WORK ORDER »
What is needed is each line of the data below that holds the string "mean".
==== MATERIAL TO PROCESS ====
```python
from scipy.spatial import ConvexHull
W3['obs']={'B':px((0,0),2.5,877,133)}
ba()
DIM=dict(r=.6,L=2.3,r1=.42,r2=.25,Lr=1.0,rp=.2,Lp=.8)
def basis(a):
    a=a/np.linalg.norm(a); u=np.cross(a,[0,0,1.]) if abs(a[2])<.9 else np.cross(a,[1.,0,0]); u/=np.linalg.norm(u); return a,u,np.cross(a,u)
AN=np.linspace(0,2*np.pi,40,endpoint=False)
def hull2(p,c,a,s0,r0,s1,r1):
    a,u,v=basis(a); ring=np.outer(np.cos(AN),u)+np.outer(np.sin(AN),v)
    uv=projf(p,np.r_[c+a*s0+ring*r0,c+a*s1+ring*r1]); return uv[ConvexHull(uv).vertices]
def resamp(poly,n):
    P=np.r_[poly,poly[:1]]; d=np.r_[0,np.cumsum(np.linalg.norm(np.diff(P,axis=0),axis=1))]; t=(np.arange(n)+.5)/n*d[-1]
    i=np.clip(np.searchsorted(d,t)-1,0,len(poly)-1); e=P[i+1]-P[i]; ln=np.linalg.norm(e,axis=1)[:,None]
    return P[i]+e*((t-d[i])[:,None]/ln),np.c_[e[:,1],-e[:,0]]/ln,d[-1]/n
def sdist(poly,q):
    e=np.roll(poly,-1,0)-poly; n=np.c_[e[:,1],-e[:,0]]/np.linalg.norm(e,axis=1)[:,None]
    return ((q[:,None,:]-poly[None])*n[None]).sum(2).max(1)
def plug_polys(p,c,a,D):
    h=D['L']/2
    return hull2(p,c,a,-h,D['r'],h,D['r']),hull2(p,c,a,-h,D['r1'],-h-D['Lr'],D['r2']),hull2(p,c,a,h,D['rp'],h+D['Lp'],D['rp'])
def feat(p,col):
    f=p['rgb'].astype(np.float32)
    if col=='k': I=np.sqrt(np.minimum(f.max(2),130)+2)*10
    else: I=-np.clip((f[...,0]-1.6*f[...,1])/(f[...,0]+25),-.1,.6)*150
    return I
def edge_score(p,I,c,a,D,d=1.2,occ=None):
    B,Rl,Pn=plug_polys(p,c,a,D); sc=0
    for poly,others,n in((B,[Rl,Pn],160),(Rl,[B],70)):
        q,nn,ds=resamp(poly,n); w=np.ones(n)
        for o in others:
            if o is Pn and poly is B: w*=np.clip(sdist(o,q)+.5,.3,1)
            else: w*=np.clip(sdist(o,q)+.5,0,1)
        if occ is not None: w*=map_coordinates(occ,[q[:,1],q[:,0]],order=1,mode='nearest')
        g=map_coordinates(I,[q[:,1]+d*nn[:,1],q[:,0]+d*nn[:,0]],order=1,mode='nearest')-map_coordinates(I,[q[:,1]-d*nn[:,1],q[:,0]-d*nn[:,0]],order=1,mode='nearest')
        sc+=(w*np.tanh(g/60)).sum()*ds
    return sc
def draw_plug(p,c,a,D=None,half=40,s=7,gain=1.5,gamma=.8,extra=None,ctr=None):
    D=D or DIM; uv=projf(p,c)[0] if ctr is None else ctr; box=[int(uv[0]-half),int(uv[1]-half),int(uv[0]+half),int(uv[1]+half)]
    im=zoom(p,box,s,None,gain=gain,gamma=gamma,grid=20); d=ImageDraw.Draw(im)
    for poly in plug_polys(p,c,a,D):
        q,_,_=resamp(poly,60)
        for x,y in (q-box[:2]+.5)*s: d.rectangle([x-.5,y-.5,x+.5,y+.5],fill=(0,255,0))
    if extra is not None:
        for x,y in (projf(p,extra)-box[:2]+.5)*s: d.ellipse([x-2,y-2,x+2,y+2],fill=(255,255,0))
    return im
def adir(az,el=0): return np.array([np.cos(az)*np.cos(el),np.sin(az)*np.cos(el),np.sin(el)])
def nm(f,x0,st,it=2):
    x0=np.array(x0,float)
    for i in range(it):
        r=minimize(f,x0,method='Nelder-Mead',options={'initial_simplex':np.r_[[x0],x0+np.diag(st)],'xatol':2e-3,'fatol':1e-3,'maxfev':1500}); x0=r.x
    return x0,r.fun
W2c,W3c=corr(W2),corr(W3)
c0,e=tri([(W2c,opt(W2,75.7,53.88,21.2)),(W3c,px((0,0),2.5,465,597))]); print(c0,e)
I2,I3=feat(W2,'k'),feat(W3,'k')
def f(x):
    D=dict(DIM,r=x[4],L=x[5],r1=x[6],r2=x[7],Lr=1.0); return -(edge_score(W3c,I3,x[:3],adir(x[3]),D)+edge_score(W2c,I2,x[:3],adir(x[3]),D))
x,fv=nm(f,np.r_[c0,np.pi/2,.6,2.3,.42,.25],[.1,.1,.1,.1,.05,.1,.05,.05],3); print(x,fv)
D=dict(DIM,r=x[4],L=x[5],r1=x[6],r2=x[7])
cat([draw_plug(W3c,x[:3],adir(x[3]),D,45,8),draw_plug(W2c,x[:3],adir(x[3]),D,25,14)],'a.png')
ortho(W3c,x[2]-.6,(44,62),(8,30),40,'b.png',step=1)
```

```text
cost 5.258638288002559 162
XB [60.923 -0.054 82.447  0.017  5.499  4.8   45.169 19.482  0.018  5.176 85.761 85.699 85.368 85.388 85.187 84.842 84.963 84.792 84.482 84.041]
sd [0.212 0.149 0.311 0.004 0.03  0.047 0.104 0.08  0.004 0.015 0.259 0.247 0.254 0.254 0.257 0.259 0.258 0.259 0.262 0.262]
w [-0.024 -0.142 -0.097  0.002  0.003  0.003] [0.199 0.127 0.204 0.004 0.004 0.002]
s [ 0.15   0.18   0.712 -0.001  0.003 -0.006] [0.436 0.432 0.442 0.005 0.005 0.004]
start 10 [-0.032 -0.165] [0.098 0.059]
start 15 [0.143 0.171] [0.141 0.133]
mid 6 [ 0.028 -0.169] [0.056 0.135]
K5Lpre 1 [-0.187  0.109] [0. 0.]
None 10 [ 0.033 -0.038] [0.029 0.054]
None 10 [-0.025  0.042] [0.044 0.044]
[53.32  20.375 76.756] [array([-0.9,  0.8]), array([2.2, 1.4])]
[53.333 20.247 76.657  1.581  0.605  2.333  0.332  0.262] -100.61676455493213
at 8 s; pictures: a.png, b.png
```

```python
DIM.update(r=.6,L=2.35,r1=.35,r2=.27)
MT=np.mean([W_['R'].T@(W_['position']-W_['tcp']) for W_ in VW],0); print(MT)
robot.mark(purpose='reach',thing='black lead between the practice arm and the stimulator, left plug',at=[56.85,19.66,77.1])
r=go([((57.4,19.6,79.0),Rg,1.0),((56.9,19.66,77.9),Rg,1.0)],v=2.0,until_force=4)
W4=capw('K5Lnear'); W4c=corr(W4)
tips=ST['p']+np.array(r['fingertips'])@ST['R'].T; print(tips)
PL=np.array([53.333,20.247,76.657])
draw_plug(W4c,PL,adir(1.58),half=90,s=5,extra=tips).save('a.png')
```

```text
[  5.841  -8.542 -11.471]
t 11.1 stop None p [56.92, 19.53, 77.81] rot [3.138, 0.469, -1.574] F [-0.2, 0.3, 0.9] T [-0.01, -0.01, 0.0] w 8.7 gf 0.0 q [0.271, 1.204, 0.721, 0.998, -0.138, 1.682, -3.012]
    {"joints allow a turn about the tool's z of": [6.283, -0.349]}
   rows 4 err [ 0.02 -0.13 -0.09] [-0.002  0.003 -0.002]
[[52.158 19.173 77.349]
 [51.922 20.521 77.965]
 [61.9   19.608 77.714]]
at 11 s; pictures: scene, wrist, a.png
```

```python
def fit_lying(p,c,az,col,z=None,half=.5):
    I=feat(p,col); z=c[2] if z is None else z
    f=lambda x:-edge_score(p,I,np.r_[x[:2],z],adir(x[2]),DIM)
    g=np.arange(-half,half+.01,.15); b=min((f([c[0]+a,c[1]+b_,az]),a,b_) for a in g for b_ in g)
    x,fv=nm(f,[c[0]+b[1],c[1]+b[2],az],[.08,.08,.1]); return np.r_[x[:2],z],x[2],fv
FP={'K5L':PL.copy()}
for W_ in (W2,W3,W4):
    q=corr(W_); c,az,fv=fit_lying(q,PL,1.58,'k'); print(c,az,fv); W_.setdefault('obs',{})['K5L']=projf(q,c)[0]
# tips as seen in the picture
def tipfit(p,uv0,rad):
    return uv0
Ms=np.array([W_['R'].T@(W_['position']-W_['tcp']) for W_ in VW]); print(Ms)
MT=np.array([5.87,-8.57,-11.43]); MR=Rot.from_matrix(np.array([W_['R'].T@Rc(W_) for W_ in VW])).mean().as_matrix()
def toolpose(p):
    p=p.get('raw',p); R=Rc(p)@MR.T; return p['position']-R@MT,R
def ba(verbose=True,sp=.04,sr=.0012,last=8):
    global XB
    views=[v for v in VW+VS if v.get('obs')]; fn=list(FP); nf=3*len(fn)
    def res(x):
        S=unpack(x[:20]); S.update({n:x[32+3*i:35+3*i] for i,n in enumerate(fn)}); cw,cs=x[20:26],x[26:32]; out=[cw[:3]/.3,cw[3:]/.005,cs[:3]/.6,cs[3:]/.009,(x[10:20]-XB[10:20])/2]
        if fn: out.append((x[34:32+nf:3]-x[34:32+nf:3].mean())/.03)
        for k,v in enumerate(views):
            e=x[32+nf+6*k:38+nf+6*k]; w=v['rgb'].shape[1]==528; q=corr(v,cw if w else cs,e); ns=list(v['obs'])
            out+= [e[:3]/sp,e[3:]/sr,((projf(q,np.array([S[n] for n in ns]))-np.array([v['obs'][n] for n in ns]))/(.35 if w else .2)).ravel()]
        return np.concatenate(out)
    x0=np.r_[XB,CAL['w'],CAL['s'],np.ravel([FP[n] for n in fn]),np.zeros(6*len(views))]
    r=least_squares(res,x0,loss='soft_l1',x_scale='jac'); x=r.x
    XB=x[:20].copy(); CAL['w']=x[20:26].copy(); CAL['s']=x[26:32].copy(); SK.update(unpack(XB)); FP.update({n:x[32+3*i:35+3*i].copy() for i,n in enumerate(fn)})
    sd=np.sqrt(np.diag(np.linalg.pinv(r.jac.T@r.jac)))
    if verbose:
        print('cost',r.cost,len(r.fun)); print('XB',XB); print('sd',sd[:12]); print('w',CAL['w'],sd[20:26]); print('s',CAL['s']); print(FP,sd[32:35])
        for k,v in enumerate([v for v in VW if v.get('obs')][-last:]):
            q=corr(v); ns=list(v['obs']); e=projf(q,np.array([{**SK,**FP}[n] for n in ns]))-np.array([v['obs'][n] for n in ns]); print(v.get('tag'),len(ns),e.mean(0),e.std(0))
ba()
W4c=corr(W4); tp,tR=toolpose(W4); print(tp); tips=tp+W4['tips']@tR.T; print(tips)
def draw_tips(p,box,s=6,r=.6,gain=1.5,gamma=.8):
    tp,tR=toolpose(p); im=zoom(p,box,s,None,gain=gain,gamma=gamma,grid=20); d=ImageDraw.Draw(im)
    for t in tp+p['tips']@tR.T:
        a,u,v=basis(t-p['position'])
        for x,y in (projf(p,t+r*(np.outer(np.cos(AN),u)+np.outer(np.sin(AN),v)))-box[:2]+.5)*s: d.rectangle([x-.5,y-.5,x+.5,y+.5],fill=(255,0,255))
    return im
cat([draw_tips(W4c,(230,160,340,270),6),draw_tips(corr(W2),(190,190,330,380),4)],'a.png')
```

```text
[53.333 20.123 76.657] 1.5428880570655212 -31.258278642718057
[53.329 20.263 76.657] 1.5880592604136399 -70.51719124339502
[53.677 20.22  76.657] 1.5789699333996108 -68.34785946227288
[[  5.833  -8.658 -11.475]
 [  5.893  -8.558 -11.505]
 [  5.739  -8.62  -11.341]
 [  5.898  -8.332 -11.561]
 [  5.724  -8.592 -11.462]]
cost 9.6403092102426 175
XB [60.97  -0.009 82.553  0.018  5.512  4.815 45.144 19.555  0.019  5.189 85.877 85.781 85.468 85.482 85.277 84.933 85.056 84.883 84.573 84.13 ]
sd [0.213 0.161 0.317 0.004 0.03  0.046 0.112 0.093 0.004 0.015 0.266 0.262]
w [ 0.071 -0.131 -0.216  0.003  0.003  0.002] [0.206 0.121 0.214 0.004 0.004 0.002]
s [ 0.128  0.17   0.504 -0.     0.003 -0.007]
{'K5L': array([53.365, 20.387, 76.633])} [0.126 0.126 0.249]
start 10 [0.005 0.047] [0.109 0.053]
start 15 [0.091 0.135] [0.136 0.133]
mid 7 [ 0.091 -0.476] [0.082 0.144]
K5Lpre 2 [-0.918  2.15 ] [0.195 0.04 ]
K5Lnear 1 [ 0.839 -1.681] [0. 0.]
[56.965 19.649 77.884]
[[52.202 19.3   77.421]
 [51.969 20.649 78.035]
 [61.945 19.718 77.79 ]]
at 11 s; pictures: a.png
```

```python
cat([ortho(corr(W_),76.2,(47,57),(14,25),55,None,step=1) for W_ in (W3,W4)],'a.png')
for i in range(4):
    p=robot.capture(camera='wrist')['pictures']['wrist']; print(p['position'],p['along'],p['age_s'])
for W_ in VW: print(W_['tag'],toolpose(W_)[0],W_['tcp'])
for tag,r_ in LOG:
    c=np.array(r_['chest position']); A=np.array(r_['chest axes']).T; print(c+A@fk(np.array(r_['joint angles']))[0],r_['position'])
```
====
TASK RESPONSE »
MT=np.mean([W_['R'].T@(W_['position']-W_['tcp']) for W_ in VW],0); print(MT)
MT=np.array([5.87,-8.57,-11.43]); MR=Rot.from_matrix(np.array([W_['R'].T@Rc(W_) for W_ in VW])).mean().as_matrix()
        if fn: out.append((x[34:32+nf:3]-x[34:32+nf:3].mean())/.03)
            q=corr(v); ns=list(v['obs']); e=projf(q,np.array([{**SK,**FP}[n] for n in ns]))-np.array([v['obs'][n] for n in ns]); print(v.get('tag'),len(ns),e.mean(0),e.std(0))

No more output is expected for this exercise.